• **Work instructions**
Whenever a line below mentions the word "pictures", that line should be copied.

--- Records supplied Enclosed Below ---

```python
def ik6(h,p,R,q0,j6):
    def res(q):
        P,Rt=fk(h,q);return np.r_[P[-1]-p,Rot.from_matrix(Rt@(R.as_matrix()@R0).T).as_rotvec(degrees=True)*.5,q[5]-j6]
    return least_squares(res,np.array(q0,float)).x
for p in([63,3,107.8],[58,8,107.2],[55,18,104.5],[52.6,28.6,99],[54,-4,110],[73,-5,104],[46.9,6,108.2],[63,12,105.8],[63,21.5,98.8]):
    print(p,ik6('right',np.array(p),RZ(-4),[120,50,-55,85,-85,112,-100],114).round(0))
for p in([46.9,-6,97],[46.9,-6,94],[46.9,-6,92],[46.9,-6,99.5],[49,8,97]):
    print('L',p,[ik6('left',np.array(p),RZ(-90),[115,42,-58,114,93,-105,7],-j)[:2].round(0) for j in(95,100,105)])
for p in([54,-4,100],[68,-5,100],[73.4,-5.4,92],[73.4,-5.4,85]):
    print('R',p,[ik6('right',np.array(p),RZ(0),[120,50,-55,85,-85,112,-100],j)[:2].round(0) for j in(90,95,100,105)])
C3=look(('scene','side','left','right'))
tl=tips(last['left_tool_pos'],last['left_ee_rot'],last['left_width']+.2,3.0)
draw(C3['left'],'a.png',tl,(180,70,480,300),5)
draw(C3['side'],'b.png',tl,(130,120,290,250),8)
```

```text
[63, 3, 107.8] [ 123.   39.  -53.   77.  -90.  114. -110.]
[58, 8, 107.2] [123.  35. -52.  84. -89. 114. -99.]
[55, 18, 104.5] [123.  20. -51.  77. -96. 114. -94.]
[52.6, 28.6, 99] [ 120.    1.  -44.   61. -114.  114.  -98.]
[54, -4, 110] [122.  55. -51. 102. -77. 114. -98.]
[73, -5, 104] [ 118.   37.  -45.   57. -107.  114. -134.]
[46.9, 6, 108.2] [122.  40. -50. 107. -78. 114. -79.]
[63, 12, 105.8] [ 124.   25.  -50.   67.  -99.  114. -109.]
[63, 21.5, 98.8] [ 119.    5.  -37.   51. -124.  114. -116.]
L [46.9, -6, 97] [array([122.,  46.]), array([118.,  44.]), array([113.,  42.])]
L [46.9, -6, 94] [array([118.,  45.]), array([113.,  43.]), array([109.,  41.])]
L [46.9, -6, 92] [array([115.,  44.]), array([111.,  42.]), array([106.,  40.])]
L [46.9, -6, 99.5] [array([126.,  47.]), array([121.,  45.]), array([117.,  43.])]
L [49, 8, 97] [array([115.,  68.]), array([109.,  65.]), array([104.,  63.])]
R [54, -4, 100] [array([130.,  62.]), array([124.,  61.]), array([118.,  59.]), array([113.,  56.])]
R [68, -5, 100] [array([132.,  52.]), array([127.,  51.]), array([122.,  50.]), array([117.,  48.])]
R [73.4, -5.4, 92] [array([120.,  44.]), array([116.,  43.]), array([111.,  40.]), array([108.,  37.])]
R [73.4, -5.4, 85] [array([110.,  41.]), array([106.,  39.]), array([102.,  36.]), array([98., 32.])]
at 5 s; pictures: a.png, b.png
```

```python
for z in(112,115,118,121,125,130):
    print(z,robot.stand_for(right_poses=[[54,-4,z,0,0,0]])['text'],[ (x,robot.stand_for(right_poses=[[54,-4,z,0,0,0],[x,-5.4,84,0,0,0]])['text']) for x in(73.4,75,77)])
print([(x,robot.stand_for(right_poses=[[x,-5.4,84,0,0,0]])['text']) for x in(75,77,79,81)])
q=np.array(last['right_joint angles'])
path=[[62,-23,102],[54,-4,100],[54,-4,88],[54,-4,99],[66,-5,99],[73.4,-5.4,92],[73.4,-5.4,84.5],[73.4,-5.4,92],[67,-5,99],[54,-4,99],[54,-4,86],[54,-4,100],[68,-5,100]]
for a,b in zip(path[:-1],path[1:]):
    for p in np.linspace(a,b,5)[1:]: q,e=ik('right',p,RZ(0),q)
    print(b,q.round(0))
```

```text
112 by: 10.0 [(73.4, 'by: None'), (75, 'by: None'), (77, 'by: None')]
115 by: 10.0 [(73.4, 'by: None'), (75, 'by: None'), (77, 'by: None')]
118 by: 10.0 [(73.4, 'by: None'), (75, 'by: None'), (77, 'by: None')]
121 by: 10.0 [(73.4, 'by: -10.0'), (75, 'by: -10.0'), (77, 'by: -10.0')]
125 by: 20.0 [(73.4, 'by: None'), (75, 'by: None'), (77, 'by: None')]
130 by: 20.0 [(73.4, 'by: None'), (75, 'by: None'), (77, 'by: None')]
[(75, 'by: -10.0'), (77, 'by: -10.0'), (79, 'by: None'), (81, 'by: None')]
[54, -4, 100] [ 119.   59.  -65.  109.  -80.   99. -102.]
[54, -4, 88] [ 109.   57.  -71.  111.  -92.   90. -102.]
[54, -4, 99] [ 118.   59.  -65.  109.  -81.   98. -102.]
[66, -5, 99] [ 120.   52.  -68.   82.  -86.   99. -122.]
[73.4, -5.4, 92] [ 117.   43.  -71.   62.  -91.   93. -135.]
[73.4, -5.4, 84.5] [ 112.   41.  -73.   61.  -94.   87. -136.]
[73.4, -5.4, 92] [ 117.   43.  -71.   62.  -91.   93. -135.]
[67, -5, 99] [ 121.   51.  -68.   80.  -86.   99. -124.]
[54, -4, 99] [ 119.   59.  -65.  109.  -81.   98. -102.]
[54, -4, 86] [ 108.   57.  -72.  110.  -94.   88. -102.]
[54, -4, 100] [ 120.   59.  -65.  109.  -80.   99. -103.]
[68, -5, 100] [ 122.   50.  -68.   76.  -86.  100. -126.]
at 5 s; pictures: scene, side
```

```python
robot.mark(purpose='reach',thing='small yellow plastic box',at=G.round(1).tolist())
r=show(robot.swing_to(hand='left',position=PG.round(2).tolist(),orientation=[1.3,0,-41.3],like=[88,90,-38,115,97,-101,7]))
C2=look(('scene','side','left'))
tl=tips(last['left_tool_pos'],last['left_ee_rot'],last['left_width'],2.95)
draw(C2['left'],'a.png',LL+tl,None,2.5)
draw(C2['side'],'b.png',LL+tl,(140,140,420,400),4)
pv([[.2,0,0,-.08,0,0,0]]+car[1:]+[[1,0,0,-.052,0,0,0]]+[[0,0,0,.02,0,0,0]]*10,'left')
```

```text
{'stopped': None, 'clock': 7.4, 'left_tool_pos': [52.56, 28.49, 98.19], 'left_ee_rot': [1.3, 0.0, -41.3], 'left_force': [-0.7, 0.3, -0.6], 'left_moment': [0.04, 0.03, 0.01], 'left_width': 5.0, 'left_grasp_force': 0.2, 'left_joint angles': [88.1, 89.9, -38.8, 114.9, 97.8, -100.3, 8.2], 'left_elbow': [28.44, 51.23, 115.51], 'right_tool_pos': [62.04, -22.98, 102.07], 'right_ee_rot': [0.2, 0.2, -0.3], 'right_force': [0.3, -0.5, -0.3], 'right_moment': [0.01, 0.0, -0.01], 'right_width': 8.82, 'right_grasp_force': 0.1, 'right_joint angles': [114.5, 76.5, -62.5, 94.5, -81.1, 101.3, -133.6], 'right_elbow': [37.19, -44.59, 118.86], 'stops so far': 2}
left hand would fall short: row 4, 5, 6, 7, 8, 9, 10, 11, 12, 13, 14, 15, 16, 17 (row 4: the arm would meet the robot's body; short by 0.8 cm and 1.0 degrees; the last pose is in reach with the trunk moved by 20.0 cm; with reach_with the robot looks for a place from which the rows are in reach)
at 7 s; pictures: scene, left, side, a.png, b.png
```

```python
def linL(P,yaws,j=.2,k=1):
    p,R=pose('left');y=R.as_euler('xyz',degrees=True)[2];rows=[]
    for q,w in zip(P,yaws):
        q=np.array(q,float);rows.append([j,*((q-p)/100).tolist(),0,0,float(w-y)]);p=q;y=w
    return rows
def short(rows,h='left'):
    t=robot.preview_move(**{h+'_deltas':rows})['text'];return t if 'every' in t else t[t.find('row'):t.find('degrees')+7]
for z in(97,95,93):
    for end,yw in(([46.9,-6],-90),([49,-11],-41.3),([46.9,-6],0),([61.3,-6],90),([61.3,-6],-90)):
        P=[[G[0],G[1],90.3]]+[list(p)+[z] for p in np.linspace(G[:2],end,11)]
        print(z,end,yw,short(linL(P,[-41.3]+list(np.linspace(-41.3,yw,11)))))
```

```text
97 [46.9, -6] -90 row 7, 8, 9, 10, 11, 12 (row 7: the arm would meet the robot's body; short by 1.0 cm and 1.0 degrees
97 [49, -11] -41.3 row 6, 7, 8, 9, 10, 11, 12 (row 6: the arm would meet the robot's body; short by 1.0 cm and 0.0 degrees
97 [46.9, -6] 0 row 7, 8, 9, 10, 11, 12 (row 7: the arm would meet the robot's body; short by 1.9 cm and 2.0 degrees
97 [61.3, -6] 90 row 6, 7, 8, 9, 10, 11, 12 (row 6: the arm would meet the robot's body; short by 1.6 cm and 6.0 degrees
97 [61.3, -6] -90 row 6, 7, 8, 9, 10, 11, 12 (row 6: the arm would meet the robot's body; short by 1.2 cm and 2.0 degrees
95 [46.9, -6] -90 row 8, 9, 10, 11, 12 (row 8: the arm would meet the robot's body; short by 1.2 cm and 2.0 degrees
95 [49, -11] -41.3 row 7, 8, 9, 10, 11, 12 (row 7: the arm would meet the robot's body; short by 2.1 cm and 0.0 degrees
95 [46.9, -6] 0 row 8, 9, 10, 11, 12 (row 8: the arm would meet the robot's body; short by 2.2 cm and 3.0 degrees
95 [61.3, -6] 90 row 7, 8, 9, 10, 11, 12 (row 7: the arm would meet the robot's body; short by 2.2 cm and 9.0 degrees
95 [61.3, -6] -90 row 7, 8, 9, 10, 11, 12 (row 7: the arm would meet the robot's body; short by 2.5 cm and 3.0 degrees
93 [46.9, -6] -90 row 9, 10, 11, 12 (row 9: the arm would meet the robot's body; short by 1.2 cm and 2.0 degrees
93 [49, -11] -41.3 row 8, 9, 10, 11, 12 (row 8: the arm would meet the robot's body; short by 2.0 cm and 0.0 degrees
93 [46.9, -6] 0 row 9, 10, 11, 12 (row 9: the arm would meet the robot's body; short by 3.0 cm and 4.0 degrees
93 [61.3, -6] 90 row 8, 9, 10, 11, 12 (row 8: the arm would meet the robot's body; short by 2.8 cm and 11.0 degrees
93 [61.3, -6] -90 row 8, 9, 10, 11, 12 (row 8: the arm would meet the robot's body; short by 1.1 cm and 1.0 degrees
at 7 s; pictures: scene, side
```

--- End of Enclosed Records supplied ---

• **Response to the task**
at 5 s; pictures: a.png, b.png
at 5 s; pictures: scene, side
at 7 s; pictures: scene, left, side, a.png, b.png
at 7 s; pictures: scene, side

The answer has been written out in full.